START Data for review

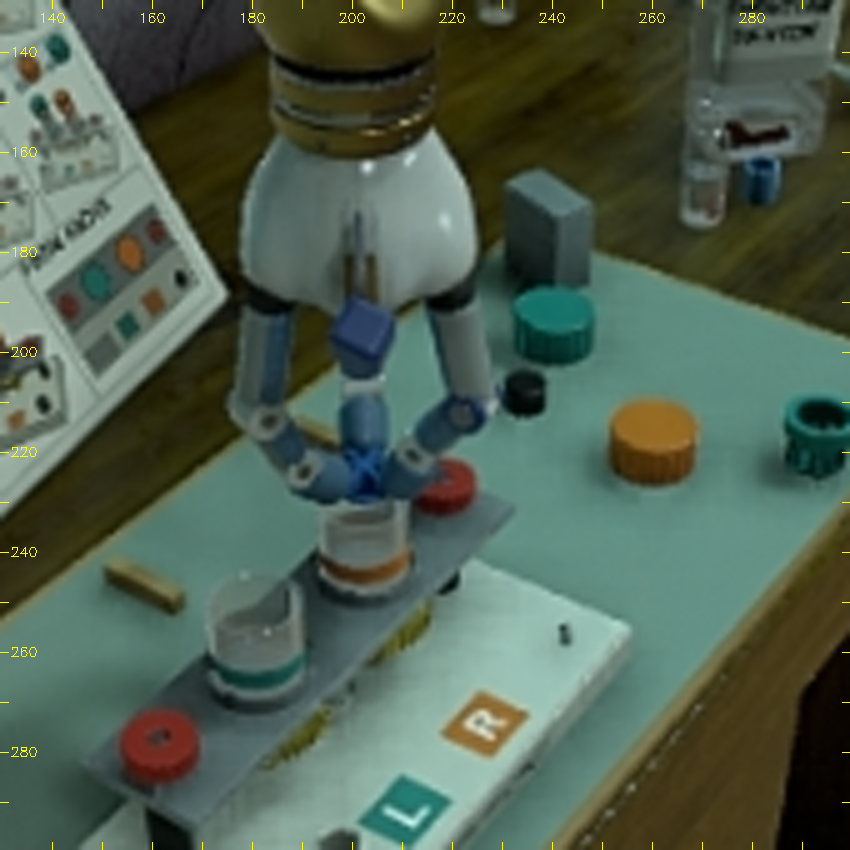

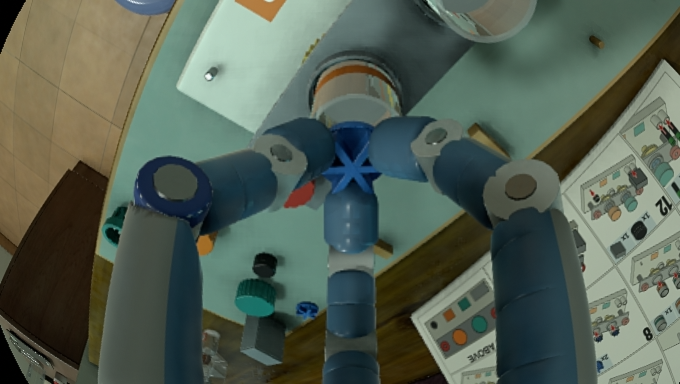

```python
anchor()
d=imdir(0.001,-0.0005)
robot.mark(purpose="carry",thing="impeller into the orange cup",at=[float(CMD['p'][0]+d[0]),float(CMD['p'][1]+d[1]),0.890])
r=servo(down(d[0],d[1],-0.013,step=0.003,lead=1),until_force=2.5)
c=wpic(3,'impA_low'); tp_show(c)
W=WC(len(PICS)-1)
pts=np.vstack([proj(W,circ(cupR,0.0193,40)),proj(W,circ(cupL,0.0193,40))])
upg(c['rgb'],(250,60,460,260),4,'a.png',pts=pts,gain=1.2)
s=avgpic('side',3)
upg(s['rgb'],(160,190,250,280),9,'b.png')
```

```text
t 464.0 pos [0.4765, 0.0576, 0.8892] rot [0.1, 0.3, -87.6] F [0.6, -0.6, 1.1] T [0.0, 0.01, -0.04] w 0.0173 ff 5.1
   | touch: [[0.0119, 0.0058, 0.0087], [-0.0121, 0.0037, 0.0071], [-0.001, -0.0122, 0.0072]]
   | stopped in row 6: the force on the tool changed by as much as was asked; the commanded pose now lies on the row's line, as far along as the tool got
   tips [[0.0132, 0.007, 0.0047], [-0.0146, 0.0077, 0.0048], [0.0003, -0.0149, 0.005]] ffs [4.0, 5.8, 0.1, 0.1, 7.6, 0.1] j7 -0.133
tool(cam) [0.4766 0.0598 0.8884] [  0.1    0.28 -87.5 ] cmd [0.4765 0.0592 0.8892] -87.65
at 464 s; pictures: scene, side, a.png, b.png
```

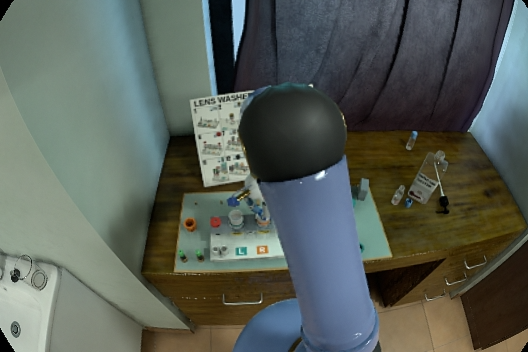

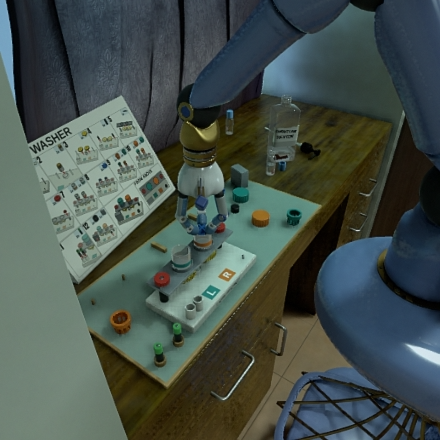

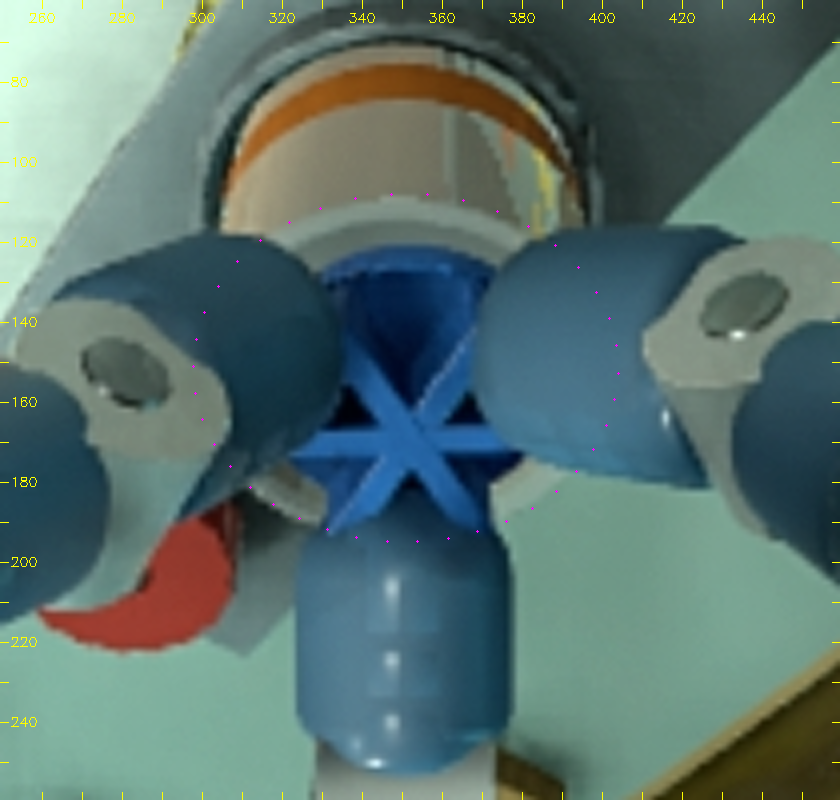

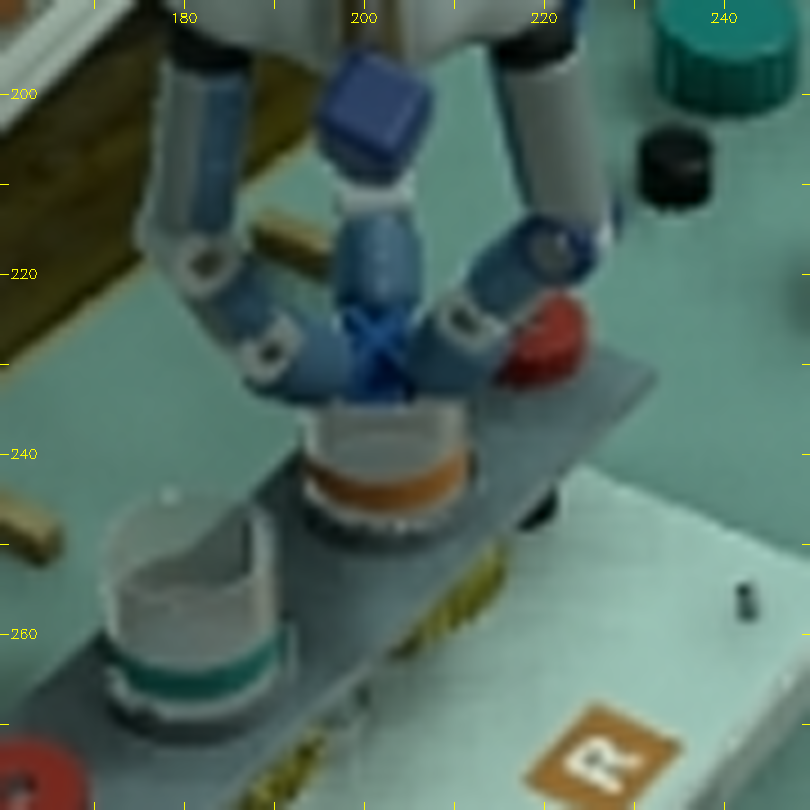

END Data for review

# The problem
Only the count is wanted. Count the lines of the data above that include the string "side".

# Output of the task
2